Another First for Post Communist Hungary


by S. Olidort - BUDAPEST, HUNGARY

January 8, 2003

“As a native of Budapest and a survivor of the Holocaust, the rejuvenation of the Hungarian Jewish community and other Jewish communities throughout Central Europe following the decimation the Jewish community suffered under Nazi Germany, is one of the most deeply gratifying developments I can imagine.”

These sentiments, expressed by Congressman Tom Lantos of California, were shared by many in the audience, eyewitnesses to the first Orthodox rabbinical ordination to take place in this central European country since the pre-war era, when Hungary was a thriving center of Jewish learning.

The event, laden with historic significance, drew the attention of major political figures in Hungary and the U.S. Sixty years after its near-annihilation, Hungarian Jewry is finally on the rebound, and the ordination this week, of Rabbi Shlomo Koves, a native of Budapest, gave evidence of an impressive revival here. Hundreds converged at the Shas Chevra Lubavitch Synagogue, the oldest synagogue in Budapest, where the former Israeli Chief Rabbi Mordechai Eilyahu led the ceremony in conjunction with Rabbi Yehuda Yeruslavsky, Director of Beis Din Rabonei Chabad in Israel and Budapest’s Chabad Rabbi Baruch Oberlander, as Hungarian President Dr. Ferenc Madl, and Budapest’s Mayor Gabor Demzky, looked on.

Rabbi Oberlander, himself the son of Hungarian Holocaust survivors, noted that the event marked a turning point for Hungary’s Jewish population of 100,000. “The tide is finally turning,” says Rabbi Oberlander, “and a new generation of Jews is expressing interest in traditional, authentic Judaism,” he says, referring to the newly ordained rabbi.
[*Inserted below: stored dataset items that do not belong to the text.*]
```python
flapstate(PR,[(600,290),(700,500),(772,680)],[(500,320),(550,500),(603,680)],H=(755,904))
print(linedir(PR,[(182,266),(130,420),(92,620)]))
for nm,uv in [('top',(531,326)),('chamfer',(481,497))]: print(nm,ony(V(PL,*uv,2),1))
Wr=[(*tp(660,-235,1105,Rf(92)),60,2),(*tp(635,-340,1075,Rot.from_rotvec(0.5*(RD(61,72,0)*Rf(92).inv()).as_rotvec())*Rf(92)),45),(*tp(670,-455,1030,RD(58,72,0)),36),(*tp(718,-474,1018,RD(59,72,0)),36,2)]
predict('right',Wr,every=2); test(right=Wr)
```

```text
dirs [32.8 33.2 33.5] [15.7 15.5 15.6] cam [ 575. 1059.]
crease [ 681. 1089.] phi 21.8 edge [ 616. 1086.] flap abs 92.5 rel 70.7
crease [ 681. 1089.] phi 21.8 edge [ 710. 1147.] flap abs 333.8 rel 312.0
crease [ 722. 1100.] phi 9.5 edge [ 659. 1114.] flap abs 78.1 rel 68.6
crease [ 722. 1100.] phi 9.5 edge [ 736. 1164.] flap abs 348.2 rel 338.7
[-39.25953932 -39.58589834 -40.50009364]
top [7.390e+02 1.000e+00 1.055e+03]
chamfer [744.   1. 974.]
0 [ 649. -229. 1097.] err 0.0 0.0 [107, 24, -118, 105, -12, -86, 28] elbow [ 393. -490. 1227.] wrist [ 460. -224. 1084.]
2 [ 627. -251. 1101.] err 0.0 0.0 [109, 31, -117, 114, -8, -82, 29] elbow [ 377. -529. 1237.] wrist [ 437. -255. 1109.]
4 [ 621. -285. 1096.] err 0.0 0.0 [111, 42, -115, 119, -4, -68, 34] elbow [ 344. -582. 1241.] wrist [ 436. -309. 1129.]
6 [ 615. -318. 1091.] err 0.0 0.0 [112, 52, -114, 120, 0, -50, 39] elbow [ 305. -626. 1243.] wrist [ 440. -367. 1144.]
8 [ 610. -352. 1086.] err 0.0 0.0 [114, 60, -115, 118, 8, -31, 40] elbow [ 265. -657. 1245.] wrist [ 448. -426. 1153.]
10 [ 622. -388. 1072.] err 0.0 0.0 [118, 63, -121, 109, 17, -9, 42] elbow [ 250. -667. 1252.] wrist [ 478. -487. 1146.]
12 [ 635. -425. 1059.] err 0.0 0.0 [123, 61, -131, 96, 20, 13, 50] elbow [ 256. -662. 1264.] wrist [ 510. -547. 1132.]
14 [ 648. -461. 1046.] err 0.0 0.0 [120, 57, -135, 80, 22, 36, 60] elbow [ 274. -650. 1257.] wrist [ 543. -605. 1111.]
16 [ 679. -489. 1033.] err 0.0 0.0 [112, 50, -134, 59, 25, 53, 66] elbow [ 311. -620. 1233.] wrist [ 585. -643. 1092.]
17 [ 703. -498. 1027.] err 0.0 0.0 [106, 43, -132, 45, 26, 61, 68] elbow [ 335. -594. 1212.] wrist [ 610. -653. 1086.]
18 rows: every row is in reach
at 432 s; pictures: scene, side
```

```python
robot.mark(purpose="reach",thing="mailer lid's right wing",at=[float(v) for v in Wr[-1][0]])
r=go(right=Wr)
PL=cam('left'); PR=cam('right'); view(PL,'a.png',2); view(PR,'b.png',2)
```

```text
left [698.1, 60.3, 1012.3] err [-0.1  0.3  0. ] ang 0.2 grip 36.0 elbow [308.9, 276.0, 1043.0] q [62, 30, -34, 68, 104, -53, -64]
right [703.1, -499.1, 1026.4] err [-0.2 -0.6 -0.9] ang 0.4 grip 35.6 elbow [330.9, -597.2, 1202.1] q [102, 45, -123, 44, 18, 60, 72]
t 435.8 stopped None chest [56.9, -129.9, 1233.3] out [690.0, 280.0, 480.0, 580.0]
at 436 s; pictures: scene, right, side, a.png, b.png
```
Born into a family that had been assimilated for generations, except for a long line of distinguished rabbis on his maternal grandmother’s side, Koves’s interest in Judaism was self-motivated, and led him to undergo a circumcision procedure in a local hospital at age 12. But without spiritual guidance, Koves didn’t know what the next step should be. After he met up with Chabad several months later, Shlomo became a regular at Chabad, and was soon affectionately dubbed “the Oberlander’s eldest son.” After studying at Chabad’s yeshiva here, Koves continued his studies in Pittsburgh, New York, Paris, and most recently Israel where he was ordained as a mohel and sofer (scribe).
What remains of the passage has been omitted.